In un tempo in cui l’immagine pubblica degli amministratori locali è sempre più esposta e scrutinata, anche i dettagli contano. E tra questi dettagli ce n’è uno che riguarda tutti noi, perché simbolico, identitario e profondamente italiano: il Tricolore.

Non si tratta solo di un frammento di stoffa, ma di un emblema della nostra storia, della nostra Repubblica e del sacrificio di chi ci ha preceduti. Indossarlo — specialmente da parte di chi rappresenta le istituzioni — non può essere un atto banale o trascurabile. Deve essere, prima di tutto, un gesto consapevole e rispettoso.

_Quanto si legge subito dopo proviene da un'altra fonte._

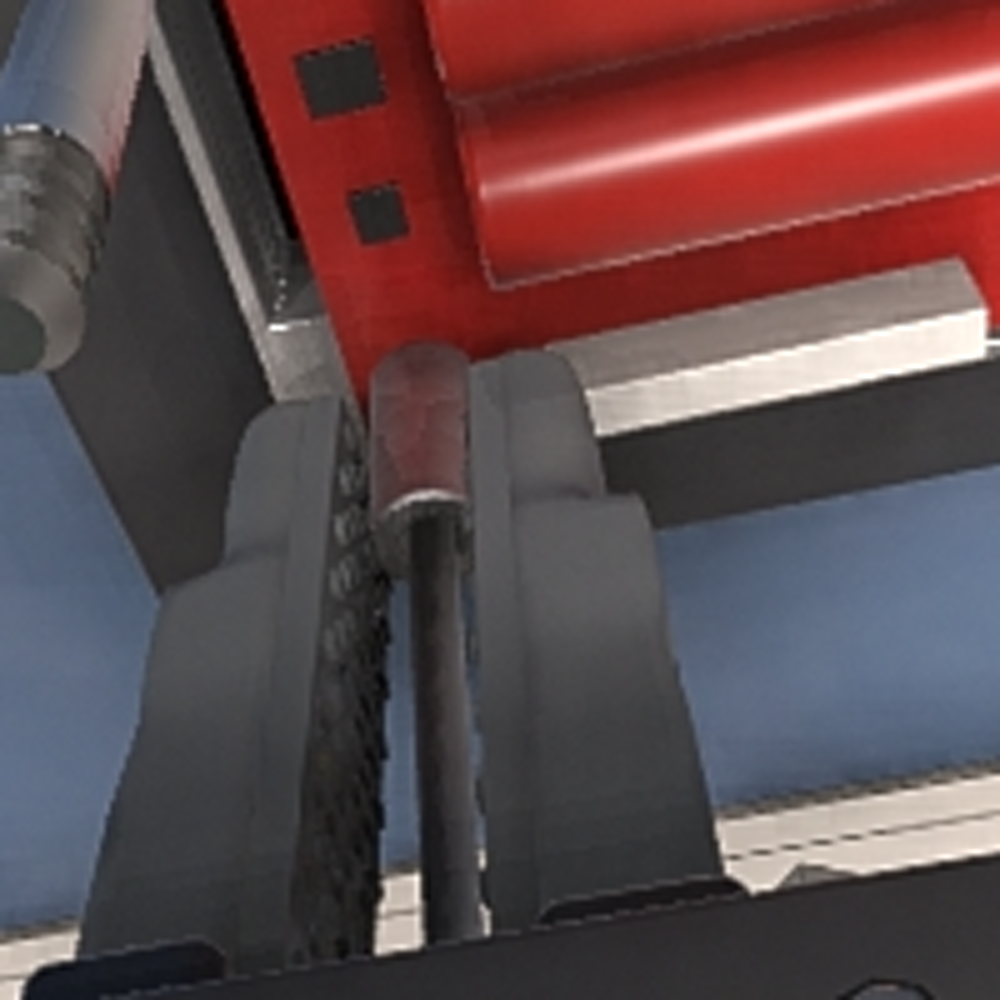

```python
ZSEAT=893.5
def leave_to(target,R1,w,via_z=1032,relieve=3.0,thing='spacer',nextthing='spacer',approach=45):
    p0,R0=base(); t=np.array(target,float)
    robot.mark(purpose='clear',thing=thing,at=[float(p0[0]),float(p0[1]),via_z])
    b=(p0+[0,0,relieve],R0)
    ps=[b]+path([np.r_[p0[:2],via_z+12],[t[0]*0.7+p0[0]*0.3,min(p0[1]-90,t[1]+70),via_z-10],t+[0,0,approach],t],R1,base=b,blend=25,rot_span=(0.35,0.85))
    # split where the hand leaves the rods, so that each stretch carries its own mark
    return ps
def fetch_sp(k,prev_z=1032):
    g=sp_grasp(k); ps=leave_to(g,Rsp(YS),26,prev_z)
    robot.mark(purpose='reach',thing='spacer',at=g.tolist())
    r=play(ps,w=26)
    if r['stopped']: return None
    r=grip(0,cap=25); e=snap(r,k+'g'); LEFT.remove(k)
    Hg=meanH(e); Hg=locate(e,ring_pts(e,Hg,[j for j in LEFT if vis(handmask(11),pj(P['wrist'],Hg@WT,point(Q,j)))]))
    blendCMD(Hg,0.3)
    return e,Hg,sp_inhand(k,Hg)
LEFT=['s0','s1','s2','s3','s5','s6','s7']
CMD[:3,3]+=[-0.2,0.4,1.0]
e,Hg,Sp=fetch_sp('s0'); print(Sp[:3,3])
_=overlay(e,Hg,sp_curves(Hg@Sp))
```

Per questo motivo Edoardo Raspelli, giornalista e cittadino profondamente legato ai valori civici e alla memoria nazionale, ha voluto rivolgere un appello diretto ai sindaci italiani e all’ANCI. Una riflessione sincera, puntuale, che nasce dall’osservazione e da una lunga passione civile:

Cari amici sindaci, cari amici dell’ANCI,
sono Edoardo Raspelli e vi scrivo per portare alla vostra attenzione, una questione che mi sta a cuore da anni e che, a quanto pare, continua a generare confusione e, talvolta, gesti che fanno discutere: il corretto modo di indossare la fascia Tricolore da parte di voi, nostri Primi Cittadini.
Chiariamo subito una cosa. Edoardo Raspelli, mio nonno, era Tenente dei Carabinieri Reali. Mio padre Giuseppe, prima di diventare Segretario Nazionale del Sindacato degli Ospedalieri della CISL, lo era del Sindacato Unico Fascista (mentre nascondeva gratis, per pietà, in casa sua, una vecchina ebrea, Rachele Bettman, salvandola dai campi di sterminio nazifascisti). Da bambino io sventolavo il Tricolore in piazza Duomo ed imparavo a memoria, da Cuore, il passo “Io amo l’Italia”.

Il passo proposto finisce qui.